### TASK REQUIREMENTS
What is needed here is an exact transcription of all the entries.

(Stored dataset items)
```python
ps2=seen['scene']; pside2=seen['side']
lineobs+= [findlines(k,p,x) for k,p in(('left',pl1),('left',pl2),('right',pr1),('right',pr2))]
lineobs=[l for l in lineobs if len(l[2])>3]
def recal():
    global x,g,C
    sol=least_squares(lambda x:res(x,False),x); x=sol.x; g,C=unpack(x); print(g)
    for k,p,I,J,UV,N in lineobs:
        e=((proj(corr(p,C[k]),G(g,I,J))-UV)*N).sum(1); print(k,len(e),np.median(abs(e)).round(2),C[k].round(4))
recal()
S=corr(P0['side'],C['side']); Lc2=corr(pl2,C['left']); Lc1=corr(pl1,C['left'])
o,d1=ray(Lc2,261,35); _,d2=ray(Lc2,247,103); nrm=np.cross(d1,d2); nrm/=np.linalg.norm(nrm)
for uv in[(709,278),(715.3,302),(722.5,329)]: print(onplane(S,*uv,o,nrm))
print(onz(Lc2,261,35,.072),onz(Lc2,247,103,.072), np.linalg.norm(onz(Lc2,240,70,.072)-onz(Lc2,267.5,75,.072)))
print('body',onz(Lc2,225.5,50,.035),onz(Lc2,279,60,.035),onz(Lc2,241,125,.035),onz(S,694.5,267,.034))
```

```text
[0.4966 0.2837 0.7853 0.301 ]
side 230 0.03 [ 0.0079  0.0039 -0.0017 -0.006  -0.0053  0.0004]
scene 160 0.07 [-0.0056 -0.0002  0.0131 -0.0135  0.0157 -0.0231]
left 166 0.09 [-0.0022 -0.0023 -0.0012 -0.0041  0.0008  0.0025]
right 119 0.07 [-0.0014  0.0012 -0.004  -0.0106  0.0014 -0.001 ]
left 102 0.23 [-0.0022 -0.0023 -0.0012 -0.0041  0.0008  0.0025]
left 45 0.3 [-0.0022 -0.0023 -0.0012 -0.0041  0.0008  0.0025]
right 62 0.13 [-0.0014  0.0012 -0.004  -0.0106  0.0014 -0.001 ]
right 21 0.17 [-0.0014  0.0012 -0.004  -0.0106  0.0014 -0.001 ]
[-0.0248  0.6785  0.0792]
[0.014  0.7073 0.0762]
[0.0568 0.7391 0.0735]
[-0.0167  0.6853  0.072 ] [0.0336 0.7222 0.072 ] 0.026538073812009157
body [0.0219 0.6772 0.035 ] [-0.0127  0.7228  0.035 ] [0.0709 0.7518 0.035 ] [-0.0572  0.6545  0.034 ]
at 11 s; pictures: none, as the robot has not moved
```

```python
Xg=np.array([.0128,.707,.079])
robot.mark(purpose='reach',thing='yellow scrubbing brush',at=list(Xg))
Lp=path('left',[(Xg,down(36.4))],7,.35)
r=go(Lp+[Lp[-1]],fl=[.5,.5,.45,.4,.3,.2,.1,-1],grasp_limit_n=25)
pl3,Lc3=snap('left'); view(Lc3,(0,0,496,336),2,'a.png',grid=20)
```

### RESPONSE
```python
ps2=seen['scene']; pside2=seen['side']
lineobs+= [findlines(k,p,x) for k,p in(('left',pl1),('left',pl2),('right',pr1),('right',pr2))]
lineobs=[l for l in lineobs if len(l[2])>3]
def recal():
    global x,g,C
    sol=least_squares(lambda x:res(x,False),x); x=sol.x; g,C=unpack(x); print(g)
    for k,p,I,J,UV,N in lineobs:
        e=((proj(corr(p,C[k]),G(g,I,J))-UV)*N).sum(1); print(k,len(e),np.median(abs(e)).round(2),C[k].round(4))
recal()
S=corr(P0['side'],C['side']); Lc2=corr(pl2,C['left']); Lc1=corr(pl1,C['left'])
o,d1=ray(Lc2,261,35); _,d2=ray(Lc2,247,103); nrm=np.cross(d1,d2); nrm/=np.linalg.norm(nrm)
for uv in[(709,278),(715.3,302),(722.5,329)]: print(onplane(S,*uv,o,nrm))
print(onz(Lc2,261,35,.072),onz(Lc2,247,103,.072), np.linalg.norm(onz(Lc2,240,70,.072)-onz(Lc2,267.5,75,.072)))
print('body',onz(Lc2,225.5,50,.035),onz(Lc2,279,60,.035),onz(Lc2,241,125,.035),onz(S,694.5,267,.034))
```

```text
[0.4966 0.2837 0.7853 0.301 ]
side 230 0.03 [ 0.0079  0.0039 -0.0017 -0.006  -0.0053  0.0004]
scene 160 0.07 [-0.0056 -0.0002  0.0131 -0.0135  0.0157 -0.0231]
left 166 0.09 [-0.0022 -0.0023 -0.0012 -0.0041  0.0008  0.0025]
right 119 0.07 [-0.0014  0.0012 -0.004  -0.0106  0.0014 -0.001 ]
left 102 0.23 [-0.0022 -0.0023 -0.0012 -0.0041  0.0008  0.0025]
left 45 0.3 [-0.0022 -0.0023 -0.0012 -0.0041  0.0008  0.0025]
right 62 0.13 [-0.0014  0.0012 -0.004  -0.0106  0.0014 -0.001 ]
right 21 0.17 [-0.0014  0.0012 -0.004  -0.0106  0.0014 -0.001 ]
[-0.0248  0.6785  0.0792]
[0.014  0.7073 0.0762]
[0.0568 0.7391 0.0735]
[-0.0167  0.6853  0.072 ] [0.0336 0.7222 0.072 ] 0.026538073812009157
body [0.0219 0.6772 0.035 ] [-0.0127  0.7228  0.035 ] [0.0709 0.7518 0.035 ] [-0.0572  0.6545  0.034 ]
at 11 s; pictures: none, as the robot has not moved
```

```python
Xg=np.array([.0128,.707,.079])
robot.mark(purpose='reach',thing='yellow scrubbing brush',at=list(Xg))
Lp=path('left',[(Xg,down(36.4))],7,.35)
r=go(Lp+[Lp[-1]],fl=[.5,.5,.45,.4,.3,.2,.1,-1],grasp_limit_n=25)
pl3,Lc3=snap('left'); view(Lc3,(0,0,496,336),2,'a.png',grid=20)
```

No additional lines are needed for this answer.